In a similar vein, a very impressive list of authors at the London School of Economics (LSE) have written this piece on training:
- The OECD reports that 38% of working-age adults in England are qualified to tertiary level (above the OECD average of 34%), and 25% have below upper secondary level qualifications (slightly higher than the OECD average of 24%). England stands out for having relatively few adults with middle-level qualifications. This gap is related to the lack of funding for advanced vocational qualifications, leaving UK adults a quarter as likely as adults from the US to have undertaken an advanced vocational qualification.
- The UK has seen changes in the labour market over recent decades, in common with many advanced economies. Manufacturing has declined, but the use of information technology and offshoring have led to a change in workplace skills. Social and abstract skills have increased in demand, as the employment shares of occupations that are intensive in routine and manual skills have fallen. For example, occupations that use social skills intensively (such as directorial positions in marketing and sales, human resources, and customer services) have become a larger part of the set of jobs done in the UK, whereas those that have little need for social skills have declined in importance. Alongside these changes, wages have grown particularly strongly for jobs that require a significant amount of abstract reasoning: occupations that use abstract skills intensively have seen average wage growth of 30% since 1994, compared with wage growth of below 15% for occupations that involve below-median levels of abstract skills.
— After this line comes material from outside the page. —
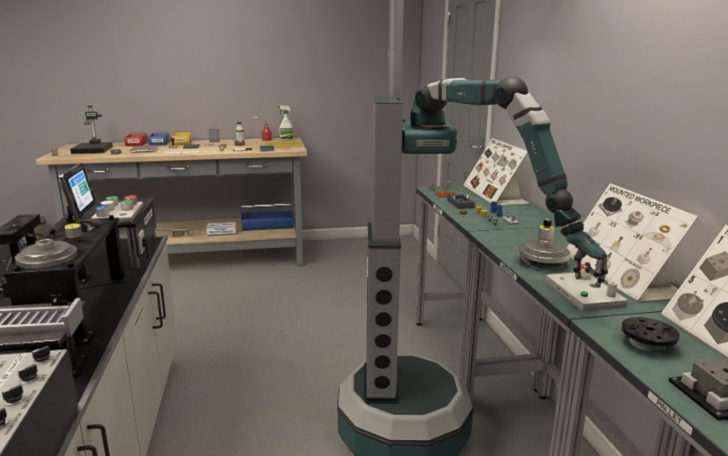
- In general, these shifts are relatively good news for workers with high levels of education and those in high-paying occupations, as they are most likely to utilise social and abstract skills while in the workplace.
- The proportion of workers who report that they have received work-related training in the past three months has fallen from 29% in 2002 to 24% in 2020, and has fallen the most for workers aged under 25. The number of days training received per employee or per trainee is lower than a decade ago, as are the proportion of employers who report they are providing training, and the amount of money spent on training by employers. Only 13% of the unemployed received training. This is a particular issue as training is a crucial way for individuals to improve their labour market position and appears to be especially effective for those with lower levels of formal education.
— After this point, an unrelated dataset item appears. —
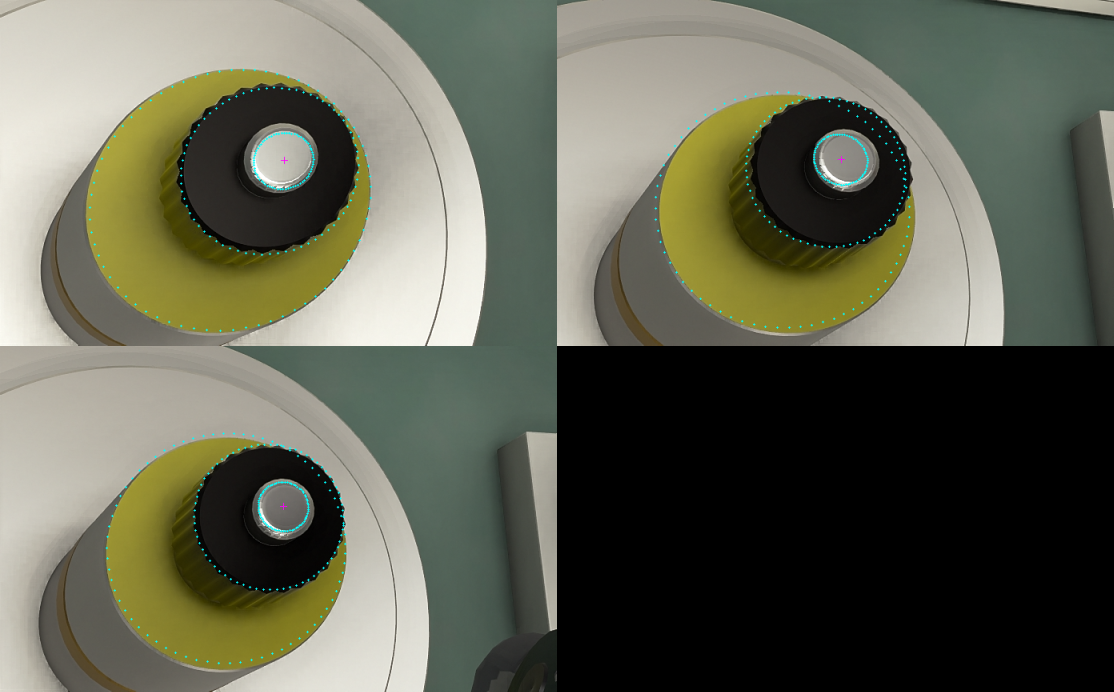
IDA Ireland have published their April Labour Market Pulse. This has a focus on AI:
- The hiring rate slowed through the end of 2022, ending 27% lower in December 2022 than the previous year. This trend continued in early 2023, with rates sitting 27.2% lower in January and 34.7% lower in February year-on-year.
- The labour market stabilised in 2022 following rapid hiring during the reopening of the economy post-pandemic. Employees seem to be prioritising stability and job tenures have increased.
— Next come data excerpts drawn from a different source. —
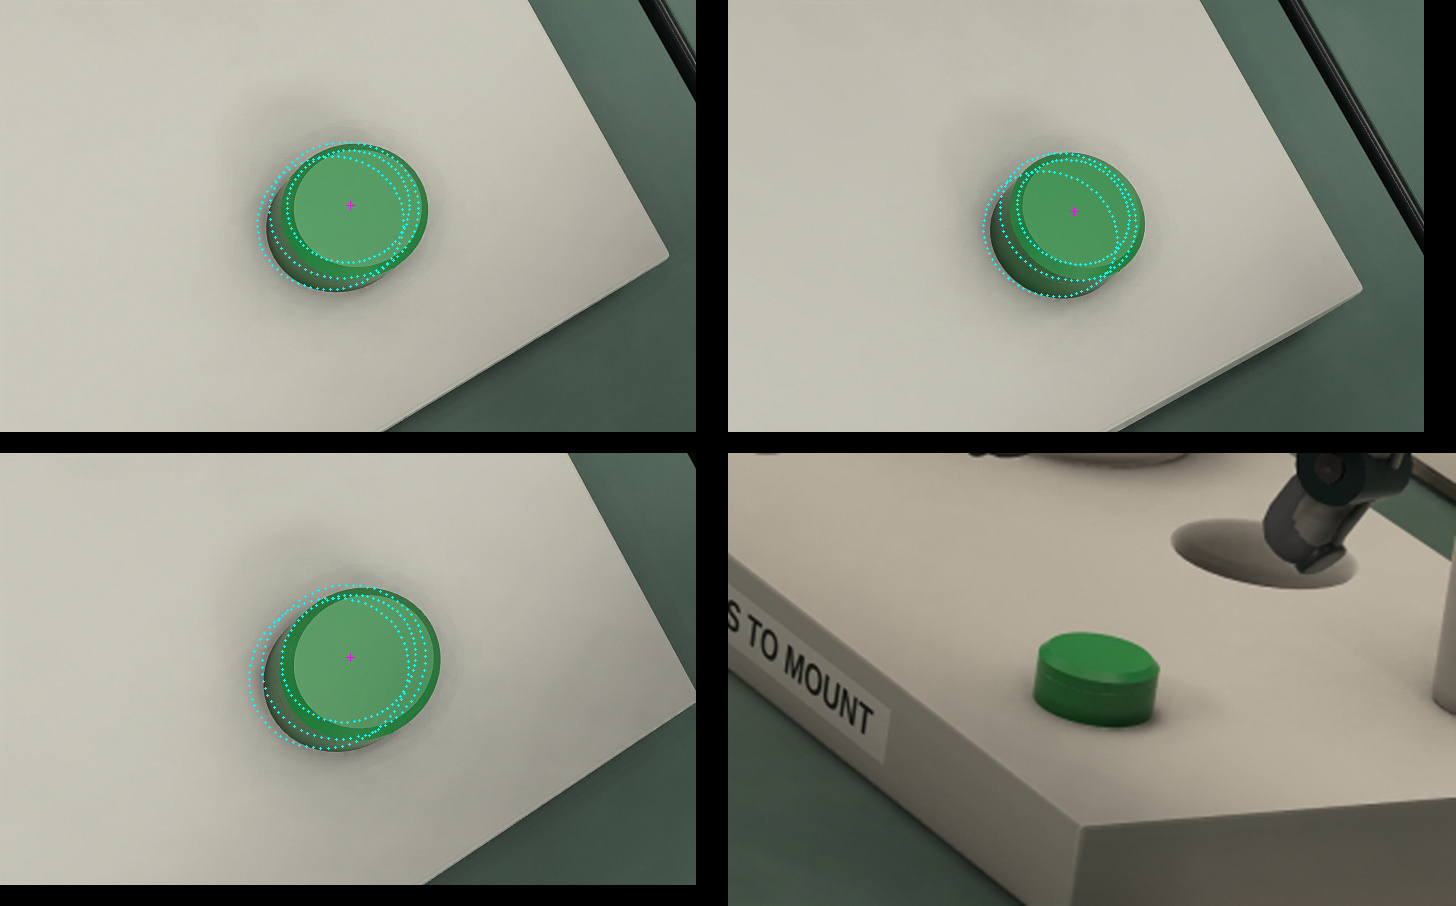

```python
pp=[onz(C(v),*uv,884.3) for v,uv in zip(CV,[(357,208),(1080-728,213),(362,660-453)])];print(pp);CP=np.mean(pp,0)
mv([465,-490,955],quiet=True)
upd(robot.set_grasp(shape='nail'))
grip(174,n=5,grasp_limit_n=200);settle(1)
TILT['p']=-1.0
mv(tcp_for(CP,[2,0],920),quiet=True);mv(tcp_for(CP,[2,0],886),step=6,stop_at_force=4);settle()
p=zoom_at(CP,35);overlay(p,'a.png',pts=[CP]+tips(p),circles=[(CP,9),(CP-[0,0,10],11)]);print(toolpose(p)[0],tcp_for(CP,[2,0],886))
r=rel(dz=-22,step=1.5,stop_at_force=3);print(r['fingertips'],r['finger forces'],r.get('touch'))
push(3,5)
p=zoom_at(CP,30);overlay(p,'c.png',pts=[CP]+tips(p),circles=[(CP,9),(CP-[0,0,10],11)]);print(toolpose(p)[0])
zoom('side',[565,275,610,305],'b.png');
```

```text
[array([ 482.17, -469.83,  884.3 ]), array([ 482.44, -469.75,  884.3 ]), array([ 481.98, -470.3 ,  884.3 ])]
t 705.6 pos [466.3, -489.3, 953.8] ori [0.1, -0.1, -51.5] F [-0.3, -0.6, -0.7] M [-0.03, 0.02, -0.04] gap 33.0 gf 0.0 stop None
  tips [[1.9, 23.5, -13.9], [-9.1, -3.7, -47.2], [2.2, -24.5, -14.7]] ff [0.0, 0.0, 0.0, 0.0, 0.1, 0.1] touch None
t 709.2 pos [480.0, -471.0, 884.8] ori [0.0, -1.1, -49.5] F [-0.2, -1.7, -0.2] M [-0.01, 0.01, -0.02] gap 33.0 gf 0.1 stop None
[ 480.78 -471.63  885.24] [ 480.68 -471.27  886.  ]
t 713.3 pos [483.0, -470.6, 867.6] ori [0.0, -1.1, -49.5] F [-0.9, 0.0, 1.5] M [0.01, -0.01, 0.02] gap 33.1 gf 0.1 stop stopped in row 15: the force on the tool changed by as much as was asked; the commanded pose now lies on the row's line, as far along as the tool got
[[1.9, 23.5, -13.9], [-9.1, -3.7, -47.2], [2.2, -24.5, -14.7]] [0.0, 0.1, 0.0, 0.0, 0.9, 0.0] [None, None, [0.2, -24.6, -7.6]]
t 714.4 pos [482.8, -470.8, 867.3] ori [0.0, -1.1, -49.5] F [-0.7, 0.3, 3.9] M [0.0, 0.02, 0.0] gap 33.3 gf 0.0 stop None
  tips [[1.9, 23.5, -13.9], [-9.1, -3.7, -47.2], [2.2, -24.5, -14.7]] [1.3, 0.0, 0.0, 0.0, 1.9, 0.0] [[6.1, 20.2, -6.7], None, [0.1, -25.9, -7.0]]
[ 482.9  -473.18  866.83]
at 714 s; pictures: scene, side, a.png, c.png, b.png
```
- IDA Ireland, Enterprise Ireland, and the Local Enterprise Offices all reported strong jobs growth in 2022. Unemployment stood at 4.4% in December and GDP grew 12.2% annually
- Demand for AI skills continues to outstrip supply. Skills availability has been identified as the most important obstacle to the adoption of AI for firms both in Ireland and across the EU.
- Machine Learning, AI Applications, and Data Processing & Management were identified as key technical AI skills needs by the DETE.
- Irish companies are responding to the AI skills shortage by focusing on upskilling and reskilling of employees and there has been strong growth in AI work permit applications.